9. Dima Srouji – Hollow Forms

Dima’s work is an effort to protect the glass-blowing industry, an age-old tradition in Palestine, from the volatile political condition and the fragile nature of glass. By using technology to traverse the gap between the tradition and cultural aesthetic of glass-blowing and reaching a global standard and reactivating the industry. ‘Hollow Forms,’ a collection blown in a village near Ramallah, was designed using digital tools but created using the ancient techniques.

10. Rasha Dakkak – The Prayer Mat: Reinterpreting Ritual Aesthetics

Traditional prayer mats are used five times a day, transforming any non-religious space into a sanctuary, introducing a break in space and time. The fact that prayer mats look like outdated objects helps create a distance between the new generation, the object, and what it represents. As they are unidirectional rather than symmetrical, the top end of the prayer mat includes lettering as a motif, inviting every Muslim to pray and inspiring contemplation by shifting across semiotic registers.

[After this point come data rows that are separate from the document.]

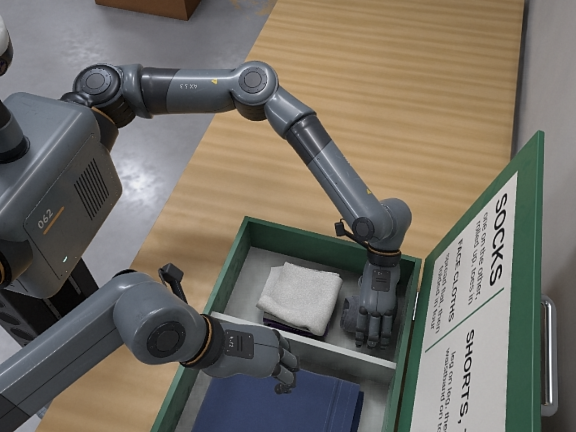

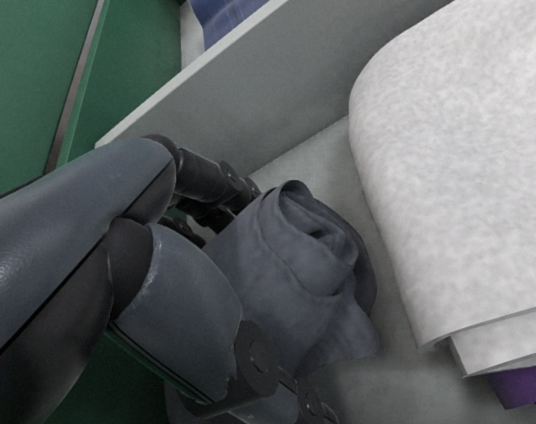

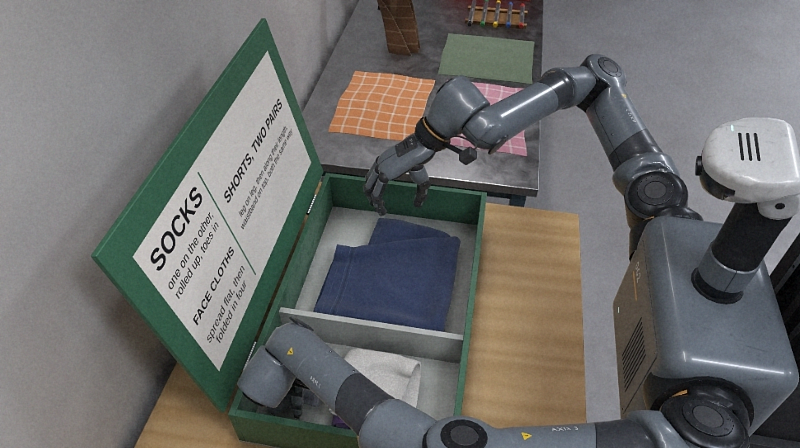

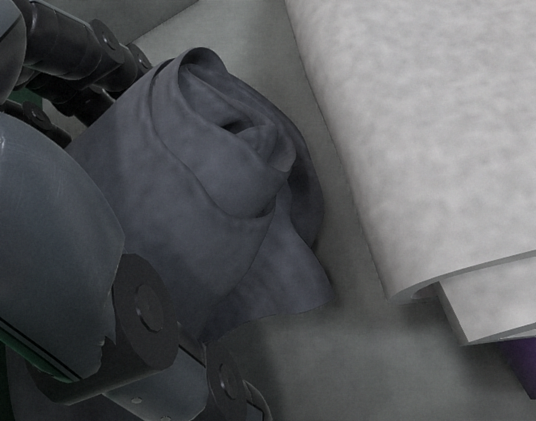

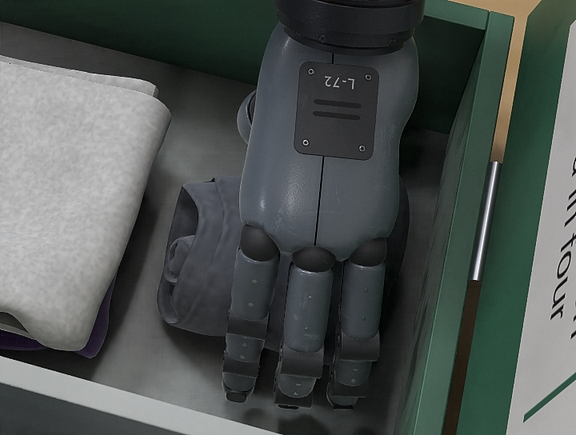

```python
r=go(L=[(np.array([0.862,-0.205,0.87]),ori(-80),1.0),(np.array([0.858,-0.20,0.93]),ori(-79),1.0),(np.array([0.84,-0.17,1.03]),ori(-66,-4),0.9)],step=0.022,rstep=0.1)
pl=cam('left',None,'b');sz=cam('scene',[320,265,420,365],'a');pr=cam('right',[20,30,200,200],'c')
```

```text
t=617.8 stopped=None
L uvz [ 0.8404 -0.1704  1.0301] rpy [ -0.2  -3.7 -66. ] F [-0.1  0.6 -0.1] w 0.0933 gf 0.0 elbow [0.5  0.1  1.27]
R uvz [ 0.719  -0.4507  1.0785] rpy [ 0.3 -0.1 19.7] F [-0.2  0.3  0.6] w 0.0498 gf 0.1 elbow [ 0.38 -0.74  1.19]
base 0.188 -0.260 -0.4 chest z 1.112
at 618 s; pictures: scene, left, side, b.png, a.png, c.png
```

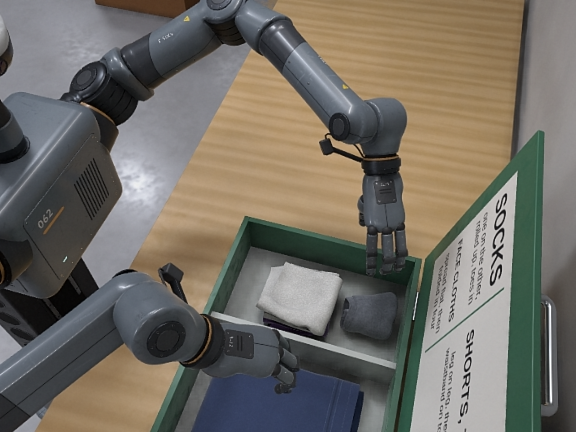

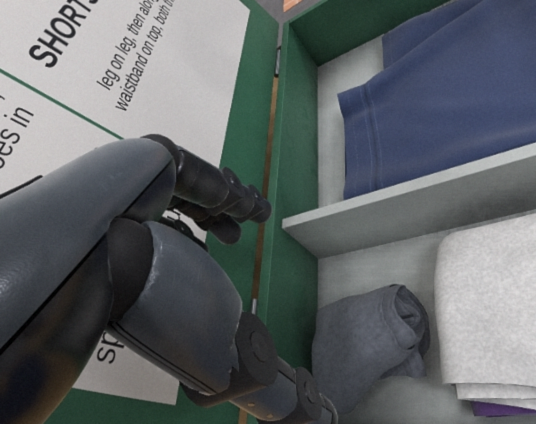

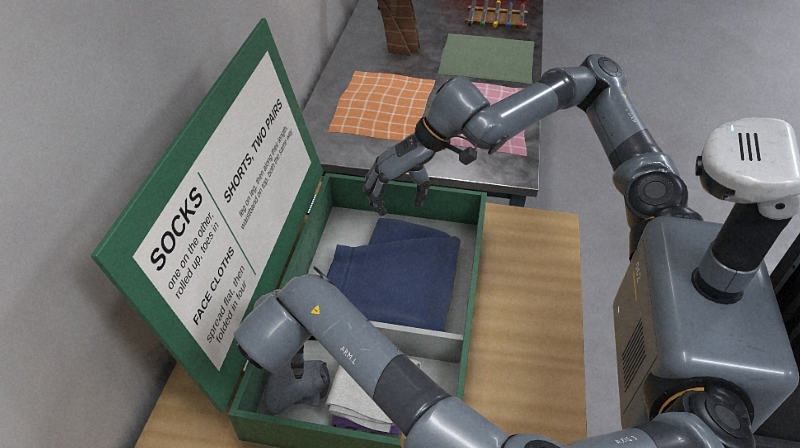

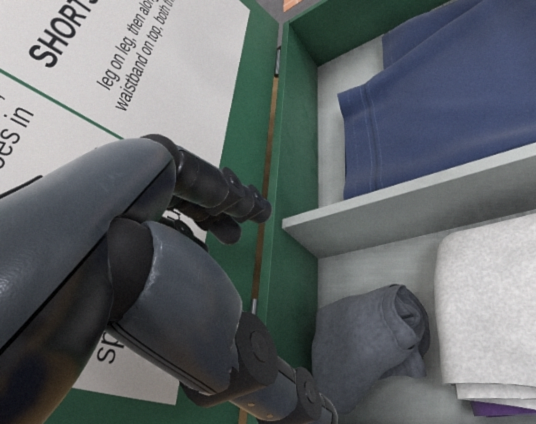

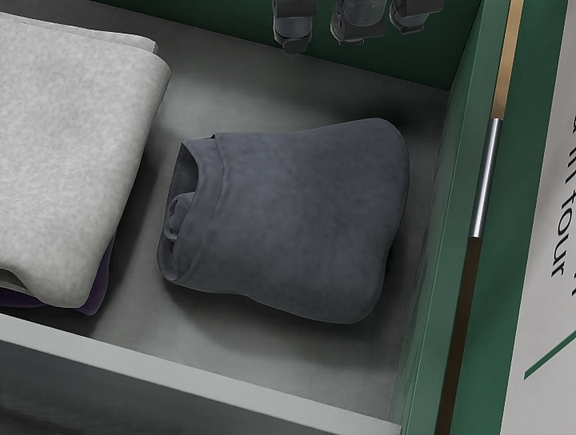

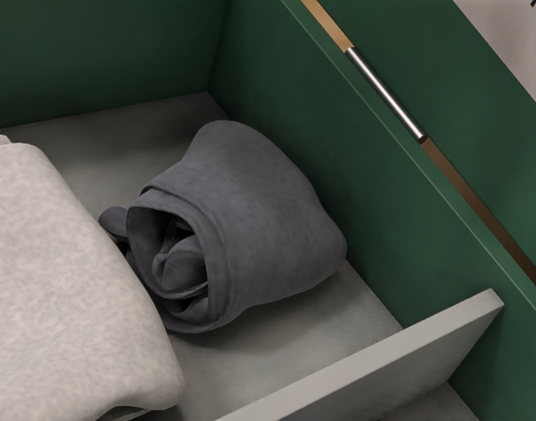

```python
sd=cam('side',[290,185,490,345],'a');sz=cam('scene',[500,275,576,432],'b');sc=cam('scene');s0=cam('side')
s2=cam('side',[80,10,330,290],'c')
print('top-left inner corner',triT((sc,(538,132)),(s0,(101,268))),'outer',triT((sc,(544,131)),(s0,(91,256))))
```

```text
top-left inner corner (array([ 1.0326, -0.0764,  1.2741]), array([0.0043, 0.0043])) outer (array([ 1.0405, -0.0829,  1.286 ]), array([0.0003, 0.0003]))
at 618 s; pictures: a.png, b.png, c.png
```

11. Michael Rice – Naked Raku Form

In his work, Rice uses research from his residency in Bali on the ‘Naked Raku’ process whereby a wheel-thrown form finished with white Terra Sigillata is fired to 1000degrees Celcius. Coated with a layer of slip and then glazed, it is fired for a second time, and when it is pulled from the hot kiln, the glaze shatters and the smoke penetrates, creating each distinctive pattern that is singular to each vessel.

12. Studio Meftah –Unité

Ilyas’ creations are a constant play between a volume combination with abstract concepts and an obsession to details and technical achievement. His cube-shaped Unité lamp takes 1500 hours to forge; fine openwork creates a metal lace sublimated by light, projecting shadows that expand beyond the borders of the object. With a dematerialized structure, it seems to move with the angle of contemplation, until it momentarily vanishes.

13. SAM Product Design – Bamboo Linea

This minimal, wall-mounted light is inspired by bamboo and consists of only two elements – the concave background and a compact cylinder in antiqued brass containing the light-source.

14. Loci Architecture & Design – Sr

Loci Architecture & Design is centered on the viewpoint that design inspiration and influence does not diffuse from the external to the internal, but organically stems from the geographic context of a region and its culture, tradition, and history. The focus of ‘Sr’ is the longstanding tradition of privacy in the Middle East. A semi-permeable membrane, enough to merely peer through to the other side, ‘Sr’ highlights the separation between public and private spheres. Consisting of desert sand within its multi-wall polycarbonate sheets, no two panels are identical. Sand’s unique physical properties ensure that each panel is completely unique.